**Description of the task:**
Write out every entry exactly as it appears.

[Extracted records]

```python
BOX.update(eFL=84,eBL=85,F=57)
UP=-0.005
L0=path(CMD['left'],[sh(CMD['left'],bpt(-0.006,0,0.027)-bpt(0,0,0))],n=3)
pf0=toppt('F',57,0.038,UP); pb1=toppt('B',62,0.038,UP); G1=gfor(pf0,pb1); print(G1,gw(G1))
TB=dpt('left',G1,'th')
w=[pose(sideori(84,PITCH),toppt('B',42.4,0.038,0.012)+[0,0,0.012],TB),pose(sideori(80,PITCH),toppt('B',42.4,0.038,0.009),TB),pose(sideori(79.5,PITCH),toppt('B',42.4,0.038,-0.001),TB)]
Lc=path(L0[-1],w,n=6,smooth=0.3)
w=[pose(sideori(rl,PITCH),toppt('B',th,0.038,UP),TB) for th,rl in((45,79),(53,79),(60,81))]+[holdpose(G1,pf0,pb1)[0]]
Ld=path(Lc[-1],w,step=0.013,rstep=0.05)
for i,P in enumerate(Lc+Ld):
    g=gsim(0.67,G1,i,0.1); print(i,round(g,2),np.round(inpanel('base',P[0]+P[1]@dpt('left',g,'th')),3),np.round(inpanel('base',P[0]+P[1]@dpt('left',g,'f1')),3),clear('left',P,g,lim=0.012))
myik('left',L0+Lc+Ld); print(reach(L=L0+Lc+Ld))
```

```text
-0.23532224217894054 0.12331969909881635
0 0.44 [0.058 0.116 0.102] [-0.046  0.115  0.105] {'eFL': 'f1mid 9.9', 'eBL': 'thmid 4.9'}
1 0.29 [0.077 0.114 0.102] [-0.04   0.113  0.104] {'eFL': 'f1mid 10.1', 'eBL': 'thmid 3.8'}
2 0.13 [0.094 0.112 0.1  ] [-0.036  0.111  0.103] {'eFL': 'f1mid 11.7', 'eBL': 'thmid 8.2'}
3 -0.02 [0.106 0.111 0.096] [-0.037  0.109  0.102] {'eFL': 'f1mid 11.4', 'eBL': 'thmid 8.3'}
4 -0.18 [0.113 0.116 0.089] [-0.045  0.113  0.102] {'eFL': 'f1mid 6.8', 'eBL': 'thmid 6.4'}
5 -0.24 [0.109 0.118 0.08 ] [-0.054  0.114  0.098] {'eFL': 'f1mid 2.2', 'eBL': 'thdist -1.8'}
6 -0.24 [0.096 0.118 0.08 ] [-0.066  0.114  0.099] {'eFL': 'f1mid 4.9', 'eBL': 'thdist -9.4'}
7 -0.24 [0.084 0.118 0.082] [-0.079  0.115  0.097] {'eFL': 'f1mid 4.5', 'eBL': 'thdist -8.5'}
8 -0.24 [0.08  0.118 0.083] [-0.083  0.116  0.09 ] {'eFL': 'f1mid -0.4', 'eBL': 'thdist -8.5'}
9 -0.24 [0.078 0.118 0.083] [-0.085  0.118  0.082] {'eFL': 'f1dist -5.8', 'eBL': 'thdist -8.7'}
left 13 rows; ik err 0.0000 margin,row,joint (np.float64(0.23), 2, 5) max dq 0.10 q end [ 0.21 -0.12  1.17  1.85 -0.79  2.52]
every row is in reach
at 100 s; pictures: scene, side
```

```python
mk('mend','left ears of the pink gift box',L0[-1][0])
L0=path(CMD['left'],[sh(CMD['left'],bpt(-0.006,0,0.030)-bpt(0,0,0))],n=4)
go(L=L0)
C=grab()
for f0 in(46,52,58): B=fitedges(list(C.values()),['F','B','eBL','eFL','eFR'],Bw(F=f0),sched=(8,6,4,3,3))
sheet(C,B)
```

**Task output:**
```python
BOX.update(eFL=84,eBL=85,F=57)
UP=-0.005
L0=path(CMD['left'],[sh(CMD['left'],bpt(-0.006,0,0.027)-bpt(0,0,0))],n=3)
pf0=toppt('F',57,0.038,UP); pb1=toppt('B',62,0.038,UP); G1=gfor(pf0,pb1); print(G1,gw(G1))
TB=dpt('left',G1,'th')
w=[pose(sideori(84,PITCH),toppt('B',42.4,0.038,0.012)+[0,0,0.012],TB),pose(sideori(80,PITCH),toppt('B',42.4,0.038,0.009),TB),pose(sideori(79.5,PITCH),toppt('B',42.4,0.038,-0.001),TB)]
Lc=path(L0[-1],w,n=6,smooth=0.3)
w=[pose(sideori(rl,PITCH),toppt('B',th,0.038,UP),TB) for th,rl in((45,79),(53,79),(60,81))]+[holdpose(G1,pf0,pb1)[0]]
Ld=path(Lc[-1],w,step=0.013,rstep=0.05)
for i,P in enumerate(Lc+Ld):
    g=gsim(0.67,G1,i,0.1); print(i,round(g,2),np.round(inpanel('base',P[0]+P[1]@dpt('left',g,'th')),3),np.round(inpanel('base',P[0]+P[1]@dpt('left',g,'f1')),3),clear('left',P,g,lim=0.012))
myik('left',L0+Lc+Ld); print(reach(L=L0+Lc+Ld))
```

```text
-0.23532224217894054 0.12331969909881635
0 0.44 [0.058 0.116 0.102] [-0.046  0.115  0.105] {'eFL': 'f1mid 9.9', 'eBL': 'thmid 4.9'}
1 0.29 [0.077 0.114 0.102] [-0.04   0.113  0.104] {'eFL': 'f1mid 10.1', 'eBL': 'thmid 3.8'}
2 0.13 [0.094 0.112 0.1  ] [-0.036  0.111  0.103] {'eFL': 'f1mid 11.7', 'eBL': 'thmid 8.2'}
3 -0.02 [0.106 0.111 0.096] [-0.037  0.109  0.102] {'eFL': 'f1mid 11.4', 'eBL': 'thmid 8.3'}
4 -0.18 [0.113 0.116 0.089] [-0.045  0.113  0.102] {'eFL': 'f1mid 6.8', 'eBL': 'thmid 6.4'}
5 -0.24 [0.109 0.118 0.08 ] [-0.054  0.114  0.098] {'eFL': 'f1mid 2.2', 'eBL': 'thdist -1.8'}
6 -0.24 [0.096 0.118 0.08 ] [-0.066  0.114  0.099] {'eFL': 'f1mid 4.9', 'eBL': 'thdist -9.4'}
7 -0.24 [0.084 0.118 0.082] [-0.079  0.115  0.097] {'eFL': 'f1mid 4.5', 'eBL': 'thdist -8.5'}
8 -0.24 [0.08  0.118 0.083] [-0.083  0.116  0.09 ] {'eFL': 'f1mid -0.4', 'eBL': 'thdist -8.5'}
9 -0.24 [0.078 0.118 0.083] [-0.085  0.118  0.082] {'eFL': 'f1dist -5.8', 'eBL': 'thdist -8.7'}
left 13 rows; ik err 0.0000 margin,row,joint (np.float64(0.23), 2, 5) max dq 0.10 q end [ 0.21 -0.12  1.17  1.85 -0.79  2.52]
every row is in reach
at 100 s; pictures: scene, side
```

```python
mk('mend','left ears of the pink gift box',L0[-1][0])
L0=path(CMD['left'],[sh(CMD['left'],bpt(-0.006,0,0.030)-bpt(0,0,0))],n=4)
go(L=L0)
C=grab()
for f0 in(46,52,58): B=fitedges(list(C.values()),['F','B','eBL','eFL','eFR'],Bw(F=f0),sched=(8,6,4,3,3))
sheet(C,B)
```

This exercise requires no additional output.